As Liánlí tried to keep his breathing steady and even and fumble through the automated help line messages at City Animal Control, he couldn’t imagine anybody ever not agreeing with him that Zhìháo had been a terrible, wretched little gremlin and everyone was better off without him—especially Liánlí himself. Glancing over at the poor little bird’s fruitless attempts at hopping onto the alleged slide, Liánlí sighed.
“Seriously,” he whispered, rolling his eyes at Huanxi. “How many buttons do I need to press to just talk to a person? This is madness.”
He stood by that assessment, no matter what. Automated help-lines always found the exact right way to get on Liánlí’s nerves, and their only saving grace, in his mind, would’ve been if the composers who’d made the idle waiting music got paid decently for this use of their work. Of course, some automated help-lines didn’t even do that much for anybody. But as he hovered closer to Huanxi, enjoying just quietly being around him and maybe leaning against his arm a little for some extra stability (emotionally) while enduring the wait.
Finally, an actual person picked up the other line, a perky-sounding admin who said her name was Kelsey.

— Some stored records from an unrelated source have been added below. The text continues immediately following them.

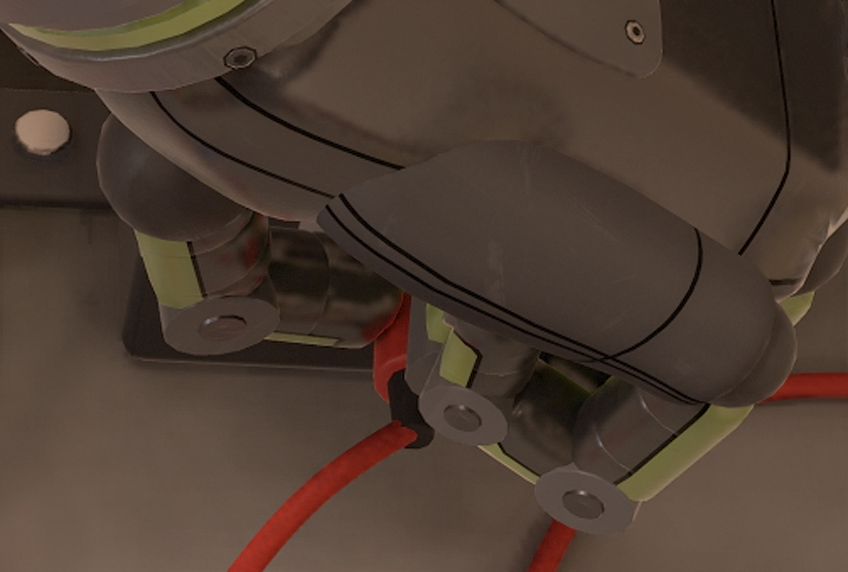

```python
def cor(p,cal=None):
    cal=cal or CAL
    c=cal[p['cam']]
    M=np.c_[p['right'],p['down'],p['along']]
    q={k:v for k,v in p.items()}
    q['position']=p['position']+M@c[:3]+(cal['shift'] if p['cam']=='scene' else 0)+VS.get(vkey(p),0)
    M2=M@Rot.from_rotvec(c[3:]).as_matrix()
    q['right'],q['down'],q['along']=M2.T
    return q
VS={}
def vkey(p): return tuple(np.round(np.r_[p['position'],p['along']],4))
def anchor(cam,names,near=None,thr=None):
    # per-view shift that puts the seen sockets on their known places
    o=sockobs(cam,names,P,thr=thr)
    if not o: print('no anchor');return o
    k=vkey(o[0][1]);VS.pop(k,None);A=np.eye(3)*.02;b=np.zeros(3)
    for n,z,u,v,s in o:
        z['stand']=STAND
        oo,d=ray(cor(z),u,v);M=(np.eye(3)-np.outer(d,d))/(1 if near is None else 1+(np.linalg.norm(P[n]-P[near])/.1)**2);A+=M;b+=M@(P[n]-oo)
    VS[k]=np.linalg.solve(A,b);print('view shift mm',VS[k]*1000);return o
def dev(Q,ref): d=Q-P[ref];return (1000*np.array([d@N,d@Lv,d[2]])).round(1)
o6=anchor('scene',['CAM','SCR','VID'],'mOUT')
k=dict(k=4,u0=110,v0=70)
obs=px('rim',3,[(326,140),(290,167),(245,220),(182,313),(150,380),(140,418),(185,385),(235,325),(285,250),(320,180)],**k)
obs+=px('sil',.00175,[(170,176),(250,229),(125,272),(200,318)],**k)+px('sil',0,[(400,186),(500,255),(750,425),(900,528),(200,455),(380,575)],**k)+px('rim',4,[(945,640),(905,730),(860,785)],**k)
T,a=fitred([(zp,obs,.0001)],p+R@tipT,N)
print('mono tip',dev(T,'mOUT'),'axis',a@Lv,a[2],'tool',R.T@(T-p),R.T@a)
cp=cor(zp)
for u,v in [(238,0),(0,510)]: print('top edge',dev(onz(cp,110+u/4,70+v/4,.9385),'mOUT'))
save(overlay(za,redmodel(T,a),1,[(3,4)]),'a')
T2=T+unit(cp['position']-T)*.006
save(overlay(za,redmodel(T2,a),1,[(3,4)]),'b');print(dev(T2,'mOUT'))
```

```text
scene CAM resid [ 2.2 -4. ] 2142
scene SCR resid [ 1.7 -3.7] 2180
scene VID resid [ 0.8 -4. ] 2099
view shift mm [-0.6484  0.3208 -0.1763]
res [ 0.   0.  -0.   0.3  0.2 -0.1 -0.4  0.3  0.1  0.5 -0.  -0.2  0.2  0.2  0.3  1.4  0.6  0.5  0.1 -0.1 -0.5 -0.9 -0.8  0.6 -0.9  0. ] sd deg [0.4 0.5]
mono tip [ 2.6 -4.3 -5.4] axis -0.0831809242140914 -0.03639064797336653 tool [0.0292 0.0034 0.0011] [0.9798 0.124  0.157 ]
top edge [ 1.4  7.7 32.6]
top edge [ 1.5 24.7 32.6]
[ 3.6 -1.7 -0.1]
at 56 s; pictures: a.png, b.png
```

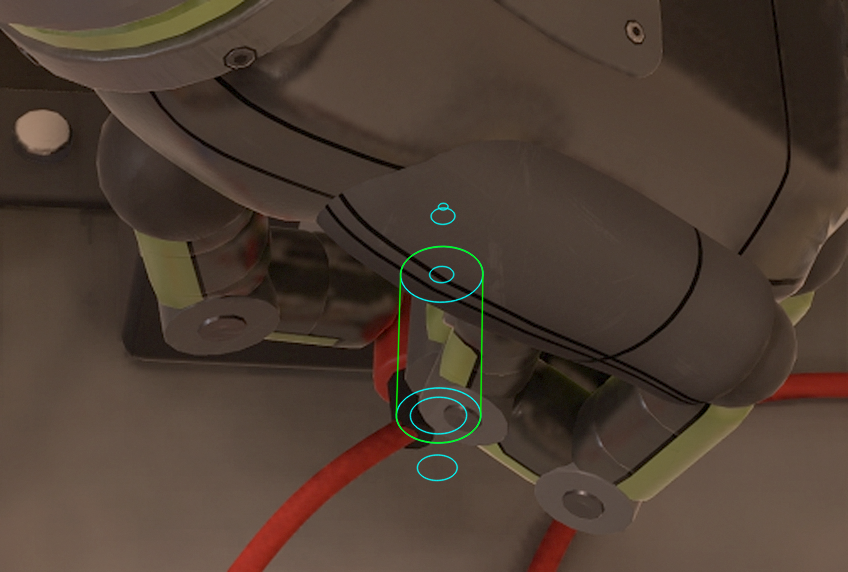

“Yeah, hi, my name is Liánlí Huáng, I live down on Mount Hawthorn Street, in the big purple house?” Groaning softly, he rubbed at the bridge of his nose. “Look, I was taking my dog out, and my zhiyin and I found a wild penguin? In the backyard?”
“I’m sorry, sir,” Kelsey said and actually sounded genuine about that, “but who did you say is with you?”

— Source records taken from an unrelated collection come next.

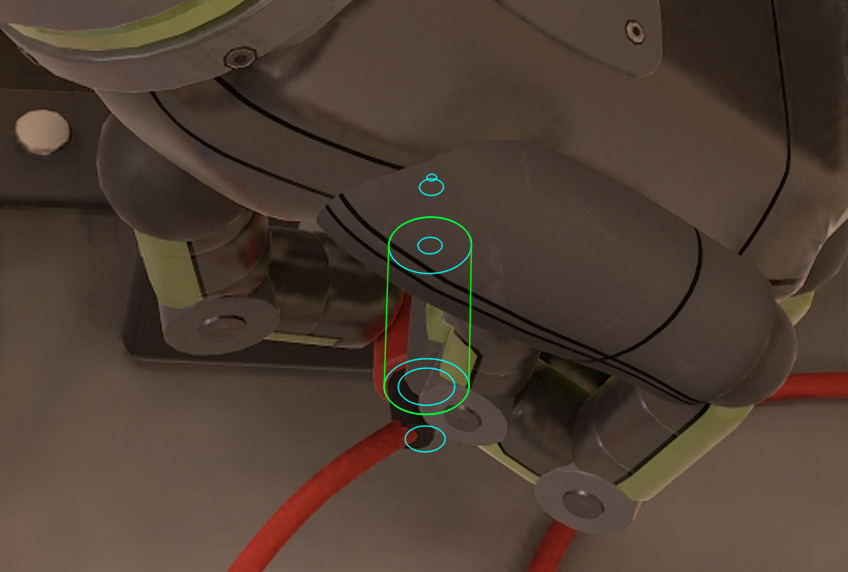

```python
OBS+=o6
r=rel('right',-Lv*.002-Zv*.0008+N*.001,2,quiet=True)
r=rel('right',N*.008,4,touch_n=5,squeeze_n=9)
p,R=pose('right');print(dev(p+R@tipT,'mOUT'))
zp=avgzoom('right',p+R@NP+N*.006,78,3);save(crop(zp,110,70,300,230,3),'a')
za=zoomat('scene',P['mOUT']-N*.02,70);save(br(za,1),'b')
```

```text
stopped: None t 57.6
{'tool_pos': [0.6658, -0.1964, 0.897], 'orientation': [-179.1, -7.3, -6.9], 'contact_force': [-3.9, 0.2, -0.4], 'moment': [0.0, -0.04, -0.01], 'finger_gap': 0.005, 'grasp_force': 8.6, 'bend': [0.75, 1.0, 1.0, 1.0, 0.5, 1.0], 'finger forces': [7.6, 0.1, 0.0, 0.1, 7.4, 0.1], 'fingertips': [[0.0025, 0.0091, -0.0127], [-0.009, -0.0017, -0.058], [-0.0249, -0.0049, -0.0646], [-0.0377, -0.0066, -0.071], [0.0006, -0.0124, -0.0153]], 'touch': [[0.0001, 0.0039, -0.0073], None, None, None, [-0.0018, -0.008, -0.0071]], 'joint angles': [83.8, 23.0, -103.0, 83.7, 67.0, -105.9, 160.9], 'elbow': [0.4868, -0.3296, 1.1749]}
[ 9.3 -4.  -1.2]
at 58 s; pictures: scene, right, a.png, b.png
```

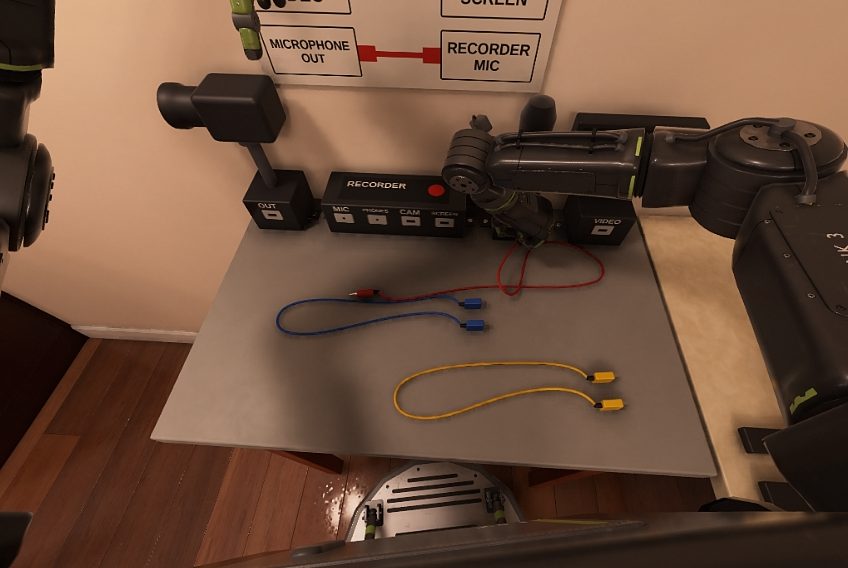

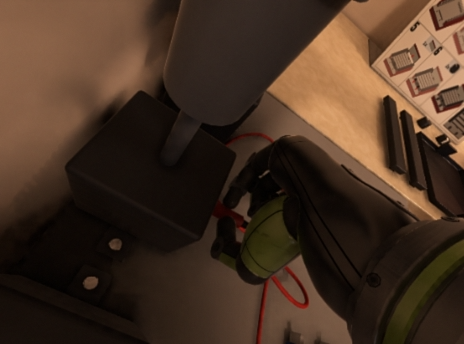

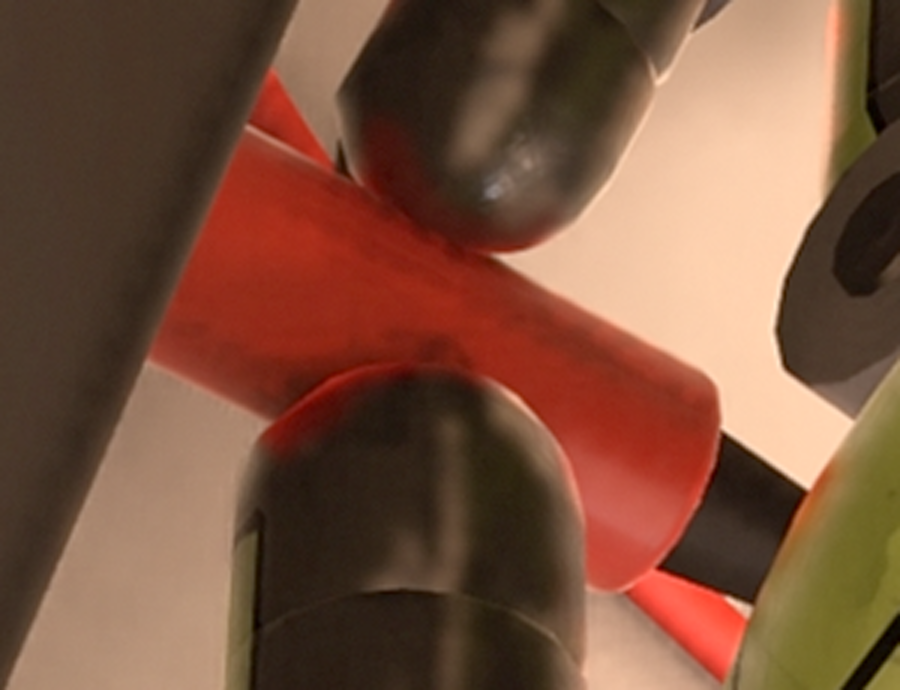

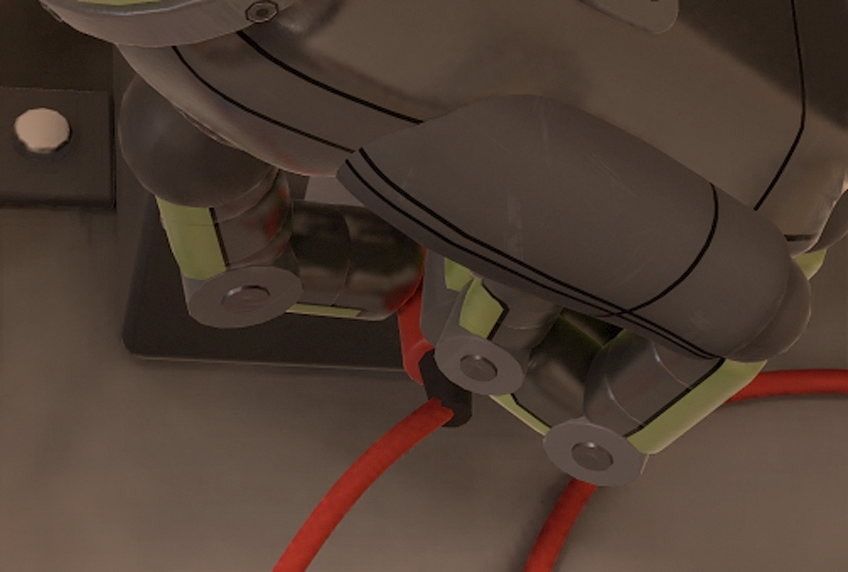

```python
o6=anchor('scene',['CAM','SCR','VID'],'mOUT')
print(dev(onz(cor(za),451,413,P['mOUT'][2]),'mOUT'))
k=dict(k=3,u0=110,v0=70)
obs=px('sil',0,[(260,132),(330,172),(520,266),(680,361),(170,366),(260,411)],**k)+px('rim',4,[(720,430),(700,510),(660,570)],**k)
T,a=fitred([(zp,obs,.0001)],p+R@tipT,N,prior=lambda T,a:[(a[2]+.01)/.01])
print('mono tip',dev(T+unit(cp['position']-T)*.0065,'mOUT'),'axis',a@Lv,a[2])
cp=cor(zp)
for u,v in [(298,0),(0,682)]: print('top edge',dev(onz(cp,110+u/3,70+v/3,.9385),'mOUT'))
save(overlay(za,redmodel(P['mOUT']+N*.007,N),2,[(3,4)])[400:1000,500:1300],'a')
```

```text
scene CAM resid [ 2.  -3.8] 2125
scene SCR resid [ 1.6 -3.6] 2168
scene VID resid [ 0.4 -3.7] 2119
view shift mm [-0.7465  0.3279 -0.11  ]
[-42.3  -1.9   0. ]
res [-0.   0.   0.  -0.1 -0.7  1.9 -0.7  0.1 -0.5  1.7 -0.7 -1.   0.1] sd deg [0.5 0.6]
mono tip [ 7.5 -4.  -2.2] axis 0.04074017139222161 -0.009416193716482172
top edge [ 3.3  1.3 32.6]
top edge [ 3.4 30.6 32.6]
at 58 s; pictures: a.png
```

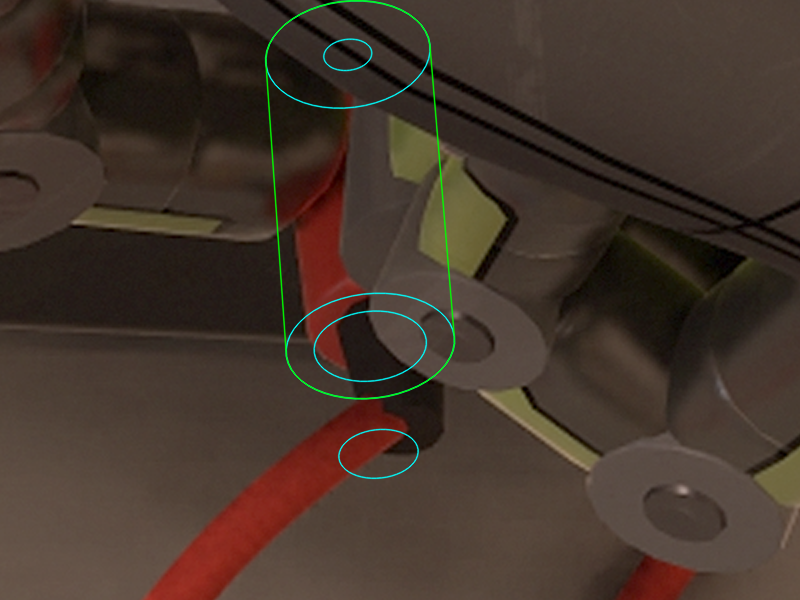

………Right. Dammit. Chinese terms didn’t make sense to most people.
“Sorry—it’s just—bilingual thing,” he said and shifted to rubbing one of his eyes. “My partner and our dog are with me right now. We also have a housemate, but he’s inside.” Liánlí did his best to moderate his sigh, hoping that he made it sound less exasperated. “And the wild penguin? Like I said?”

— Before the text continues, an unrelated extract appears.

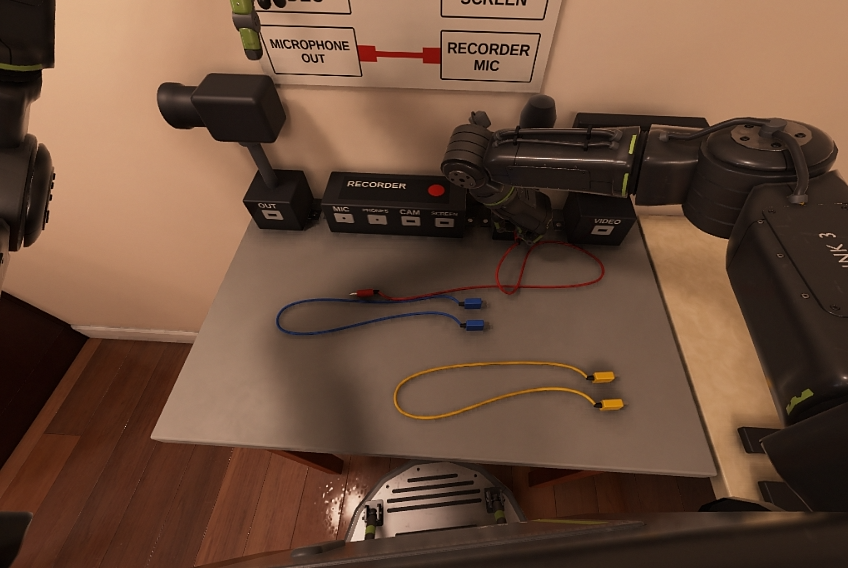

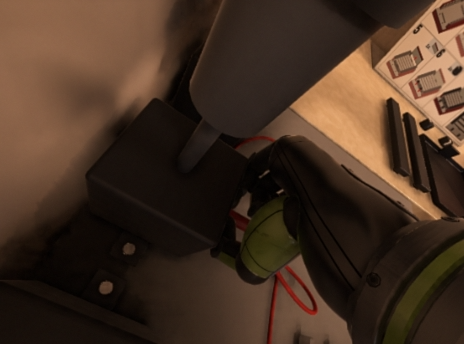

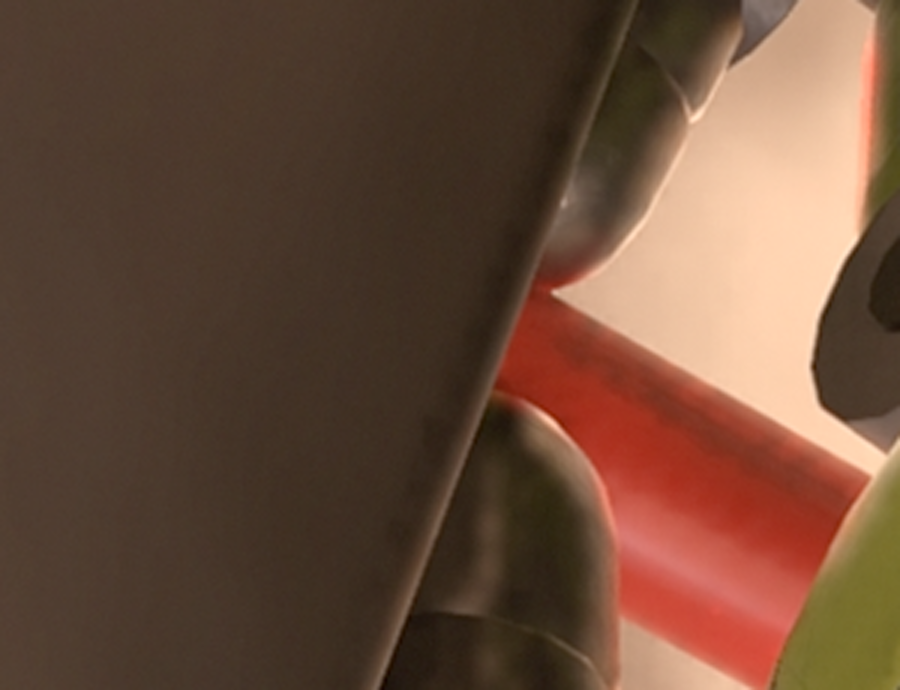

“Uh-huh, uh-huh,” Kelsey replied, the sound of her keyboard clacking perfectly audible. “Not that it helps, but you’re not the first call we’ve gotten about penguins.”
“We’re not?”
“Definitely not, sir. We appreciate every tip on where to find them.”
Destiny City seasonal weirdness would always do what it did, Liánlí guessed, but at the same time, uh………wow. Penguins running amok in the middle of Virginia was certainly a new one for him. At least, them not being the only ones meant that the poor little guy still fruitlessly trying to hop on the slide wouldn’t be alone.
When he and Kelsey wrapped up, Liánlí looked up at Huanxi with a soft sigh. “They’re sending a guy out with someone from the zoo,” he explained. “They said don’t touch him or let Táotáo touch him. Without knowing which member of his flock he is, they can’t know what sort of germs he may or may not have, and we definitely don’t wanna hurt him. They said it might be up to an hour getting here, but all we have to do is keep an eye on him and make sure he stays in the yard, and we’re clear to do that from inside as long as he keeps relatively behaving himself. But……”
Dropping his head onto Huanxi’s shoulder, Liánlí gave him a nuzzle. “They’re on their way to collect this little escapee and get him back home.”